On reforming the whole county court system, what can be done other than to resource it better and provide better advice to people? I can only imagine the amount of time-wasting going on because people are desperately in search of help. Currently, at Croydon county court, it takes 16 weeks on average to get a bailiff’s warrant after a possession order is secured. On the other end, we have the local authorities that are desperate to delay for as long as they can, because they do not have anywhere to put people. What is the resolution to that?

Nimrod Ben-Cnaan: It is a tough one, for two reasons. First—this has been mentioned in previous sessions—a separate housing court should probably not be set up. That is partly because if you already have a system that is starved of relevant—mainly judicial—staff and has had its budget starved, creating a separate jurisdiction that would need to have its own of everything makes no sense. The Government are right not to create a separate one. In effect, we have a housing court that works—when resourced—fairly well in the county court. This is something that I have heard Richard talk about before, and certainly we are very strong about that.

Our understanding of where justice begins for people needs to go well beyond the court doors. That is why we keep mentioning the advice sector, legal aid and other measures. I would also include in that public legal education and helping people understand their rights as tenants, which we are not doing nearly enough. Those kinds of support would not necessarily, in themselves, create a more efficient justice system, but they would create the kind of solutions that many people seek in it, rightly or wrongly, and which they could reach elsewhere. I am sure Richard has more on that.
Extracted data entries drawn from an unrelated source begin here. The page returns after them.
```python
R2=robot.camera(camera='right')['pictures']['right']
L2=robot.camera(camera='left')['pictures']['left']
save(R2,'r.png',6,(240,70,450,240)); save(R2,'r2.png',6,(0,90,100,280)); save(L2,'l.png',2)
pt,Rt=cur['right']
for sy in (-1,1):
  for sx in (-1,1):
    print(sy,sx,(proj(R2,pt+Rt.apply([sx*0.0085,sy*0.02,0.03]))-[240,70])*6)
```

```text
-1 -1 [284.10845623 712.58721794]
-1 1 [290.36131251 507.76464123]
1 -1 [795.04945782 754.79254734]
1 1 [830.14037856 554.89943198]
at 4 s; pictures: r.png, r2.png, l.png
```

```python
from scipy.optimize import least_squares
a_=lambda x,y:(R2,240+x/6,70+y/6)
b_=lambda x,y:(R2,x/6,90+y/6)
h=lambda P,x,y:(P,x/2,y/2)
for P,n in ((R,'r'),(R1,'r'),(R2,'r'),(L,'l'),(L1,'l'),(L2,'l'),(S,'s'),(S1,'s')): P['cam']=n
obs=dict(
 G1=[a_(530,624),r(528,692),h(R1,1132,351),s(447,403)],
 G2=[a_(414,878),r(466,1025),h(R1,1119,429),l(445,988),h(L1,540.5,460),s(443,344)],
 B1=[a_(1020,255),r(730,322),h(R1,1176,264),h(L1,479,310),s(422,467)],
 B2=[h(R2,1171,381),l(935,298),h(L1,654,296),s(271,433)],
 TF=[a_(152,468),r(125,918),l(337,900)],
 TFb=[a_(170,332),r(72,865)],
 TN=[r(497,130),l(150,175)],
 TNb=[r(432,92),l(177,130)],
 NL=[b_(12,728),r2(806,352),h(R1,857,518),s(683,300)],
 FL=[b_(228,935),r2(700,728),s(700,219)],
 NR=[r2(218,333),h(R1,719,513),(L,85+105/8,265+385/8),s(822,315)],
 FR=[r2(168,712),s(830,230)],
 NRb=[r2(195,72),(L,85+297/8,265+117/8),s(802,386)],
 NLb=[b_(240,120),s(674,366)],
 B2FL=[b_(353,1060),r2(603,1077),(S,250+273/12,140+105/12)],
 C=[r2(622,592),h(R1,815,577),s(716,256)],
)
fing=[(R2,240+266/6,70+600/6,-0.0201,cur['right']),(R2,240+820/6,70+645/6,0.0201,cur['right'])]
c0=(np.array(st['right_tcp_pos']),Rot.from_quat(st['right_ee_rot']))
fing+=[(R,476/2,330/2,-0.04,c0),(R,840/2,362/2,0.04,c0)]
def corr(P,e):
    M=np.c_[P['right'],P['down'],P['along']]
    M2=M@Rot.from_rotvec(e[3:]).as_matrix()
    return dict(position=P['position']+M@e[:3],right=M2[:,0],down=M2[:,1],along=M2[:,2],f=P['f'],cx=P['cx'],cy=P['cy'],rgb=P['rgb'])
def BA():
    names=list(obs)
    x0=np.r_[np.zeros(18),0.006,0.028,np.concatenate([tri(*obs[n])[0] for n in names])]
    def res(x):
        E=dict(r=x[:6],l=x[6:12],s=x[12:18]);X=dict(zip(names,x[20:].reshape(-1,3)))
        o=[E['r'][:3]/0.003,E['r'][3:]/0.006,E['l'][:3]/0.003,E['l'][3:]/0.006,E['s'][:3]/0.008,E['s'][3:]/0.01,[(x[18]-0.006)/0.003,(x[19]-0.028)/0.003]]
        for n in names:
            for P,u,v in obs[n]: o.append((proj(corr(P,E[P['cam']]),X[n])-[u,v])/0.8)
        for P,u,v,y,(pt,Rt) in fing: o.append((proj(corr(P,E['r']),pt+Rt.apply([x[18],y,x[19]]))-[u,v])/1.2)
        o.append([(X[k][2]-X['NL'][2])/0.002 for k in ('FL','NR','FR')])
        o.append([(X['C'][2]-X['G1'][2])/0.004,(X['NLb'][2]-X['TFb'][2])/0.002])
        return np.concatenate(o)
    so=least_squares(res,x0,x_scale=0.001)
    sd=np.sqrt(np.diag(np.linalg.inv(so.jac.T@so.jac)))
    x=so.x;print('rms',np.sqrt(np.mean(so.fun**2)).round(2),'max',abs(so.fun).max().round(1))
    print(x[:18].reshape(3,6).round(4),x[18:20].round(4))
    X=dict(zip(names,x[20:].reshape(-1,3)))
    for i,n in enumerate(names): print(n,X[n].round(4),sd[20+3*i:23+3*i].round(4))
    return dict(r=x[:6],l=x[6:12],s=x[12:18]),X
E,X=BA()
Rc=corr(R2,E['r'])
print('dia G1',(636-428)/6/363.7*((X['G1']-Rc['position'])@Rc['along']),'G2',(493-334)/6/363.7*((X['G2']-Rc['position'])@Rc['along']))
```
Richard Miller: This is one of the ultimate challenges. If we are being asked how you can improve the situation without quite a bit of significant investment, my answer would be that you cannot. The point—this is so often overlooked—is that if you take that step back, you are still spending the money. You made the point that local authorities have to pick up the burden of homeless families. A bit of early advice to sort out the housing benefit might have meant that the family was never homeless in the first place, with huge savings to the public purse and in relation to pressures on the system. Early advice can stop cases getting to court at all and make sure that cases are better dealt with when they do go to court.

All that investment saves substantial sums. That is even before we get on to housing disrepair, where there is an impact on people’s health and the stress that is caused, which has an impact on the health service as well. There are substantial savings for the health budget in getting these things right early as well. It is penny wise and pound foolish to think we save the money here and to not look at the broader costs that we incur as a result of those tiny savings.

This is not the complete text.